Season the flank steak well with half of the salt, and the pepper on both sides. Thinly slice against the grain.
Combine the coconut aminos, lime juice, coconut sugar, and arrowroot in a bowl and whisk well. Set half of the mixture aside, and use the other half to marinate the beef. Set aside.
Using a large pan or wok, heat the avocado oil on medium heat. Cook the cauliflower rice for 5-7 minutes and lightly salt. Remove from the pan when cooked to liking.
Add more avocado oil if needed and cook the broccoli and lightly salt. Cook for 6-7 minutes and set aside.
Add more oil if needed and add the steak slices with the marinade juices to the pan in two batches to avoid overcrowding. Cook for 2-3 minutes on each side or until browned. Set aside.

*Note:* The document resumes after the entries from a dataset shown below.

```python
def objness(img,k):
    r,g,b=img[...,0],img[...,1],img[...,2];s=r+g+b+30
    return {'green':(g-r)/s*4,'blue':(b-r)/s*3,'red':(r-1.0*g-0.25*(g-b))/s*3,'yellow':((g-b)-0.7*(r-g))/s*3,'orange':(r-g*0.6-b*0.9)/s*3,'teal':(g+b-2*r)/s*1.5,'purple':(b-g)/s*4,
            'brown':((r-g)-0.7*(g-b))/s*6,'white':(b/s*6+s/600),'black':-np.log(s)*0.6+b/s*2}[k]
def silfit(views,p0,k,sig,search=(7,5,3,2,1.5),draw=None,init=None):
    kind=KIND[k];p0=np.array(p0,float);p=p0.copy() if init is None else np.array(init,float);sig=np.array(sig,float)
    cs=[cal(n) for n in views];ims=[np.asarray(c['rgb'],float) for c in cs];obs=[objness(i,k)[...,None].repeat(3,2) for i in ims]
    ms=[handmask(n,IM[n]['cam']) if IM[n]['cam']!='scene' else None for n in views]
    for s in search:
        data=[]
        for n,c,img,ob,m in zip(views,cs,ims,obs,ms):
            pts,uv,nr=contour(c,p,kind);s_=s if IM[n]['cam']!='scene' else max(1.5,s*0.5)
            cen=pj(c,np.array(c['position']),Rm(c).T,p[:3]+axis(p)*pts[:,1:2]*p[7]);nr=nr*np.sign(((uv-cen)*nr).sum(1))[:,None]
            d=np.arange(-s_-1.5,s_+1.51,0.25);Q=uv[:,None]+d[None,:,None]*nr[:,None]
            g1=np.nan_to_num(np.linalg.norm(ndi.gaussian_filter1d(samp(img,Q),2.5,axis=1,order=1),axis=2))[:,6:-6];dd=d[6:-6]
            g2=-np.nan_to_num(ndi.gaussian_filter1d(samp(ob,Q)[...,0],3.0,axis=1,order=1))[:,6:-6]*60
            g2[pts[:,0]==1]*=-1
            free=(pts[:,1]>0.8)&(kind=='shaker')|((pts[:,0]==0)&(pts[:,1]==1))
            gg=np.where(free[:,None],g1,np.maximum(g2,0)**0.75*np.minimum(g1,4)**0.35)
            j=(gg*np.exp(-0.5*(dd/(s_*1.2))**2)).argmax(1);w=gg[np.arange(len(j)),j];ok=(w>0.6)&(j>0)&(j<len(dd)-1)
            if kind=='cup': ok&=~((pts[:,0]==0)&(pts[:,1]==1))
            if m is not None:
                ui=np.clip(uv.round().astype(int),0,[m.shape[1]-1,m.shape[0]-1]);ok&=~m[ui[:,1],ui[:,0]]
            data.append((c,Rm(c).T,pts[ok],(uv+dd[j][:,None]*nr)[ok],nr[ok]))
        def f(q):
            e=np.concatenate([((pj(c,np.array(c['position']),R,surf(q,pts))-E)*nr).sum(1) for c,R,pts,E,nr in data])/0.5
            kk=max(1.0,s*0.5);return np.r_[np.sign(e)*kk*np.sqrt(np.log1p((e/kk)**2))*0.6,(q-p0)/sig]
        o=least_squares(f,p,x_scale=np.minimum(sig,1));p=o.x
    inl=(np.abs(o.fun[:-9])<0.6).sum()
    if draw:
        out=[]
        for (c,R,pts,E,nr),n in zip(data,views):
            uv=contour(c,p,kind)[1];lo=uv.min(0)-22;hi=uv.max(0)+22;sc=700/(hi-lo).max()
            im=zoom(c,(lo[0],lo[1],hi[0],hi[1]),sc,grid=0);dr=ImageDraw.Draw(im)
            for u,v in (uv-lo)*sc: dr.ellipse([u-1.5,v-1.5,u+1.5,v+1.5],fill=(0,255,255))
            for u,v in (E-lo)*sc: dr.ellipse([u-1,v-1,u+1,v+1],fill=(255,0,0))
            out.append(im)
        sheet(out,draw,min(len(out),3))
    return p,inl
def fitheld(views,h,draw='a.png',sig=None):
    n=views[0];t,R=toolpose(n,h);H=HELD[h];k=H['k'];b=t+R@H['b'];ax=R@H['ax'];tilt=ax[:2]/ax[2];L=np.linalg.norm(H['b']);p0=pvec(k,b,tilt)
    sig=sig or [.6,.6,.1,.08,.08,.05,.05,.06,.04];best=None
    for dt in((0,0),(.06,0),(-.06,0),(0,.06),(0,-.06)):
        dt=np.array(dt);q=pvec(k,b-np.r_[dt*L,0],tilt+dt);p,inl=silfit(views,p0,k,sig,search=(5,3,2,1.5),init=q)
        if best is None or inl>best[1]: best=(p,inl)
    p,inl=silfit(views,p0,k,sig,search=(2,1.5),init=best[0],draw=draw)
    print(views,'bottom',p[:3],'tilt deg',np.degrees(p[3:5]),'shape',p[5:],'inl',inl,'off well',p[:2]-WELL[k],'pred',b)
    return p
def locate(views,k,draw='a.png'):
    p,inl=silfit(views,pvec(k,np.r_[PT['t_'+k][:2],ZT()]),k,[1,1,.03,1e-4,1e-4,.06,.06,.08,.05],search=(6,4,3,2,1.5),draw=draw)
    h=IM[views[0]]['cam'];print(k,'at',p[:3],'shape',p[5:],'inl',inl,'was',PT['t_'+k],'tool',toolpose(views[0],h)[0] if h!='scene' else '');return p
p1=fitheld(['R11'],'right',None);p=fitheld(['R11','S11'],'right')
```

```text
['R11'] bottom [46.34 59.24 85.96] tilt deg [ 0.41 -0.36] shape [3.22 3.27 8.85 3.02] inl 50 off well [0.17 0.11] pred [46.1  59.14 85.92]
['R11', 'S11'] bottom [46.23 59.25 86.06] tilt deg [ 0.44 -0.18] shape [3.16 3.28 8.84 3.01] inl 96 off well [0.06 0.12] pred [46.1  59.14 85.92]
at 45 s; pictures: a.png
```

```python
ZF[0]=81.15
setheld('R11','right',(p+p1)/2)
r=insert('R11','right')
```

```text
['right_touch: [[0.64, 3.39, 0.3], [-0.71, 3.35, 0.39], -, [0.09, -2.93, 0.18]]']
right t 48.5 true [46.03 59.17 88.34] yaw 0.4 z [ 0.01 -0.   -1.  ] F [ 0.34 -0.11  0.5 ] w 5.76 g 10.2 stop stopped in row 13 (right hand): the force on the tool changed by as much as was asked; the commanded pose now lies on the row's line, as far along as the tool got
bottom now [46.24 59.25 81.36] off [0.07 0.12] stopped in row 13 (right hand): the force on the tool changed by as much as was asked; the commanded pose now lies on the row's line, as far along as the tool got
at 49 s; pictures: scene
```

Add the garlic and ginger to the pan and cook for 2 minutes or until slightly fragrant.
Pour in the remainder of the coconut aminos mixture along with the chicken broth for cook for 2 minutes to allow the sauce to thicken and reduce.
Add the steak slices and broccoli back to the pan and cook for another minute or two to reheat. Top with green onion and sesame seeds at the end.
Assemble 3-4 meal prep containers with cauliflower rice on one side and beef and broccoli on the other.